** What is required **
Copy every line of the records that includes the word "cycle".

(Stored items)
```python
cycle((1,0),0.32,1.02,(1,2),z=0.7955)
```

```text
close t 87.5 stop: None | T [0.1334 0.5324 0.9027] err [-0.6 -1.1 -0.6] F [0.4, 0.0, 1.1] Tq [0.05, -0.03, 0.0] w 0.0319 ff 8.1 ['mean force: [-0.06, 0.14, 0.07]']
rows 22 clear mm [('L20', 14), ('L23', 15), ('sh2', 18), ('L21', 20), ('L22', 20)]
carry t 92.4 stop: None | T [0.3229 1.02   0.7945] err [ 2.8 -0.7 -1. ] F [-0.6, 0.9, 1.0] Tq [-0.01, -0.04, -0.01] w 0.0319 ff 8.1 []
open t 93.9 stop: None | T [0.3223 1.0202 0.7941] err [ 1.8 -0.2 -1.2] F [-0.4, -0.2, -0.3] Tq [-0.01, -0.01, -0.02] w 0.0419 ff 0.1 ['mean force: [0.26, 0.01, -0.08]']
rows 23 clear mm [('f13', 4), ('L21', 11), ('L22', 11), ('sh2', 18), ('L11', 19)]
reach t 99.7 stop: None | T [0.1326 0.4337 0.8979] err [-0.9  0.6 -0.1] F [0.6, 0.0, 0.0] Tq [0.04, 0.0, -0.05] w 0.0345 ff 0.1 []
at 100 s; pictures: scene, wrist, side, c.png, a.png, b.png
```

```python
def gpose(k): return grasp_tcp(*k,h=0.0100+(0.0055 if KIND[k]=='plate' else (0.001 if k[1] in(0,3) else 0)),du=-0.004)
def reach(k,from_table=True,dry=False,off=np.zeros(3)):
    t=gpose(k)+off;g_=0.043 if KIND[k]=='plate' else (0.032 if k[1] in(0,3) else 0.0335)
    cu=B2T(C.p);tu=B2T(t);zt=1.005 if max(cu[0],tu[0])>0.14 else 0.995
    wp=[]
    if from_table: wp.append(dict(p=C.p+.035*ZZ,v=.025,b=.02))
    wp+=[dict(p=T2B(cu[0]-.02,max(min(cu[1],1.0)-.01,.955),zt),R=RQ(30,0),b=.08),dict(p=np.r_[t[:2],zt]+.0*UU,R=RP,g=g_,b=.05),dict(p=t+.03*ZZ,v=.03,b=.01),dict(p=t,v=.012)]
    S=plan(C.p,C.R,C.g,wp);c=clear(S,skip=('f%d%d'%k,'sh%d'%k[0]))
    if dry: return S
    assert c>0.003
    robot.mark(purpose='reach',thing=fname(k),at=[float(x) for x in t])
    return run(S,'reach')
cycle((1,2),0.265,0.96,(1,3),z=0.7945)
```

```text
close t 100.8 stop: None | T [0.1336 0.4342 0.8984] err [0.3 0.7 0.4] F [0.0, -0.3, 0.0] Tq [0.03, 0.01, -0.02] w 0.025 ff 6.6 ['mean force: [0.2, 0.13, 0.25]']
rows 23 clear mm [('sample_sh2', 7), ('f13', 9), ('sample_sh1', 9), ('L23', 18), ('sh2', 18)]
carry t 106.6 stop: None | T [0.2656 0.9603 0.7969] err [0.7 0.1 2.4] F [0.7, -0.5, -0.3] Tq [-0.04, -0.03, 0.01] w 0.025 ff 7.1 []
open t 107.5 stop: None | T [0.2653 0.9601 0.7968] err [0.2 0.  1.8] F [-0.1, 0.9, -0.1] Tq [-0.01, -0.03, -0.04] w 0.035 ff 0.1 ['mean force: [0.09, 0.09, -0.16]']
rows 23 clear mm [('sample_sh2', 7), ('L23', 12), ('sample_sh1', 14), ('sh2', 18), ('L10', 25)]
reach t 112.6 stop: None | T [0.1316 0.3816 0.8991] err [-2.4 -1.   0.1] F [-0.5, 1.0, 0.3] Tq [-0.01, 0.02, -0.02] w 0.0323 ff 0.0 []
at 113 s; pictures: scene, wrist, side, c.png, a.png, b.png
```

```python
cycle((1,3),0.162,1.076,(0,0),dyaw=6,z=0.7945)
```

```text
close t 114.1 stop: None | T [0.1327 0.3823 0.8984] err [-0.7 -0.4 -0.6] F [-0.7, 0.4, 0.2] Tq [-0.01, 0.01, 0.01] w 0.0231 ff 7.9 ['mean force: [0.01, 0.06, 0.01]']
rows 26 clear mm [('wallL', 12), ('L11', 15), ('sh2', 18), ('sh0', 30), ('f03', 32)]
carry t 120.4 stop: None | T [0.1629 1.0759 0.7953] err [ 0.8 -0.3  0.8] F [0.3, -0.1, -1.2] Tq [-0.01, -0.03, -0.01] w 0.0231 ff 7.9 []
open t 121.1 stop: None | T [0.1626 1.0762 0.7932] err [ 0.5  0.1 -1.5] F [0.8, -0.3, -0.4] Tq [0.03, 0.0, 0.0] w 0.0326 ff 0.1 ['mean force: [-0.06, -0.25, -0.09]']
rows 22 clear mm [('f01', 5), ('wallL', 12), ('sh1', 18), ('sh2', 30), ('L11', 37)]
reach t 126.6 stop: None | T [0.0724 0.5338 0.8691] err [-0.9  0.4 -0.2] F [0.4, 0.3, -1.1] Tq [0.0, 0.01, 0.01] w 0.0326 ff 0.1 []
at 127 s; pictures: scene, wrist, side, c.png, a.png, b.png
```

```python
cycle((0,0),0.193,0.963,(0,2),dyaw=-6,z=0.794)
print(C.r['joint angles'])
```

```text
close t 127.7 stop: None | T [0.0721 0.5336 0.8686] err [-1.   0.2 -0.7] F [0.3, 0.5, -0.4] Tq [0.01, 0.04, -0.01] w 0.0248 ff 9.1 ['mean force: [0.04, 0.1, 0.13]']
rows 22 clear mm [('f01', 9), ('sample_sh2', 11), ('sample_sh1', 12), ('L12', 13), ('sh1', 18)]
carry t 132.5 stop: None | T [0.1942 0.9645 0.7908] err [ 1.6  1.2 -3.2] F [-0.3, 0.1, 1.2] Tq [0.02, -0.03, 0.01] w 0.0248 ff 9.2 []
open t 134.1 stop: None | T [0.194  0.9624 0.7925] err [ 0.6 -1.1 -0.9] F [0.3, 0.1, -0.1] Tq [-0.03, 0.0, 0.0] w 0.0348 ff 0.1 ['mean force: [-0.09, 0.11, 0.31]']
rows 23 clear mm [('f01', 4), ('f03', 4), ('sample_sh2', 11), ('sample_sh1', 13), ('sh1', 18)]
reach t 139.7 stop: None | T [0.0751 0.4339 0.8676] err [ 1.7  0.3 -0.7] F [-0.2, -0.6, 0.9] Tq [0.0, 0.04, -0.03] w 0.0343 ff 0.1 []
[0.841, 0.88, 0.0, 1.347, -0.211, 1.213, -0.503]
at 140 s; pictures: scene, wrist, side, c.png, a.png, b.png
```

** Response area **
cycle((1,0),0.32,1.02,(1,2),z=0.7955)
cycle((1,2),0.265,0.96,(1,3),z=0.7945)
cycle((1,3),0.162,1.076,(0,0),dyaw=6,z=0.7945)
cycle((0,0),0.193,0.963,(0,2),dyaw=-6,z=0.794)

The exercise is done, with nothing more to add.